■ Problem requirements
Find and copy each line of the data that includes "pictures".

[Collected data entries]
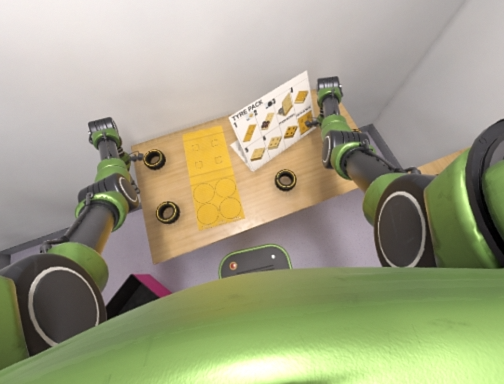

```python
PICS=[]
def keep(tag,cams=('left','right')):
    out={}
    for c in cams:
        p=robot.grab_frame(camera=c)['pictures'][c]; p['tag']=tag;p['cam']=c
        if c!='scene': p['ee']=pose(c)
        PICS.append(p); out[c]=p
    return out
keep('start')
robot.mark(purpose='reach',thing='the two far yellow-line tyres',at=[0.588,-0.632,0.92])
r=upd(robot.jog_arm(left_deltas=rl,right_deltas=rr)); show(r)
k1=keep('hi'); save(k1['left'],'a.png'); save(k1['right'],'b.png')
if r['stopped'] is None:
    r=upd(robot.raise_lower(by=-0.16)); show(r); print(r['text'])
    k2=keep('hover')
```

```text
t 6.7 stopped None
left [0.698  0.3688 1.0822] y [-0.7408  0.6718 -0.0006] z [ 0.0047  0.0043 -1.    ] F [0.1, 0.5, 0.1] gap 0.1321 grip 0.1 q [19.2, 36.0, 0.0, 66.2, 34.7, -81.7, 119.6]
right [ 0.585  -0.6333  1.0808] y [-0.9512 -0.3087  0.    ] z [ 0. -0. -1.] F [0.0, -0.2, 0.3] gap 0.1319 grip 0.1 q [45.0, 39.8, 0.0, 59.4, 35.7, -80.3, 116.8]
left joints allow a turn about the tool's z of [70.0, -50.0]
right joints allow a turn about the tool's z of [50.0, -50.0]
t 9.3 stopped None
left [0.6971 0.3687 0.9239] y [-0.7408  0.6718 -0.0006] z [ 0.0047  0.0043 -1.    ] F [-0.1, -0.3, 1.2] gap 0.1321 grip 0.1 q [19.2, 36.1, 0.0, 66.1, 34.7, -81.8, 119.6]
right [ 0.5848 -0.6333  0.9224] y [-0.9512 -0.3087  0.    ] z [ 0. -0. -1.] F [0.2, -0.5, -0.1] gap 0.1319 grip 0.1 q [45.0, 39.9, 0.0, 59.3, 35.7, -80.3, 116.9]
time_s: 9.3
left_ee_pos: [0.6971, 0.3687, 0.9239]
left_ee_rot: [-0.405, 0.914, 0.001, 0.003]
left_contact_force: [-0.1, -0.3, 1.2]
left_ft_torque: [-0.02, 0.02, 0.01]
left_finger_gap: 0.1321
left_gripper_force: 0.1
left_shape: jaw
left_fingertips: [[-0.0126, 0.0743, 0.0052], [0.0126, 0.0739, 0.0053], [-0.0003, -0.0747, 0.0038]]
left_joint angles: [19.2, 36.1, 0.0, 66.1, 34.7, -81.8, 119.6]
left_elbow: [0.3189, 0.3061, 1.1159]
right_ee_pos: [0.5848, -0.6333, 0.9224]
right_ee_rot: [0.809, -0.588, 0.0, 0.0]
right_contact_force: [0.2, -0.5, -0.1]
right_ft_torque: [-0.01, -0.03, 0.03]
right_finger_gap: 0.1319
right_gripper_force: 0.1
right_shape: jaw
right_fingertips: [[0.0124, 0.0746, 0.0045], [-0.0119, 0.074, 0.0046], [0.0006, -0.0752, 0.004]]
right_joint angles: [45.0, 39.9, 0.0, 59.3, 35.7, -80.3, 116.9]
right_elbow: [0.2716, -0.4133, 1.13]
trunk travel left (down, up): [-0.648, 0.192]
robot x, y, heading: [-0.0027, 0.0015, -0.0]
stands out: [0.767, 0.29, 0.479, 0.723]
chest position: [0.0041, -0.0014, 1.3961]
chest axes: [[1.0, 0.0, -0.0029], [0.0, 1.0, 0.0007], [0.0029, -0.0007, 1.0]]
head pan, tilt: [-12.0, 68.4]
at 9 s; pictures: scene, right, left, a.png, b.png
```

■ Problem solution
        p=robot.grab_frame(camera=c)['pictures'][c]; p['tag']=tag;p['cam']=c
at 9 s; pictures: scene, right, left, a.png, b.png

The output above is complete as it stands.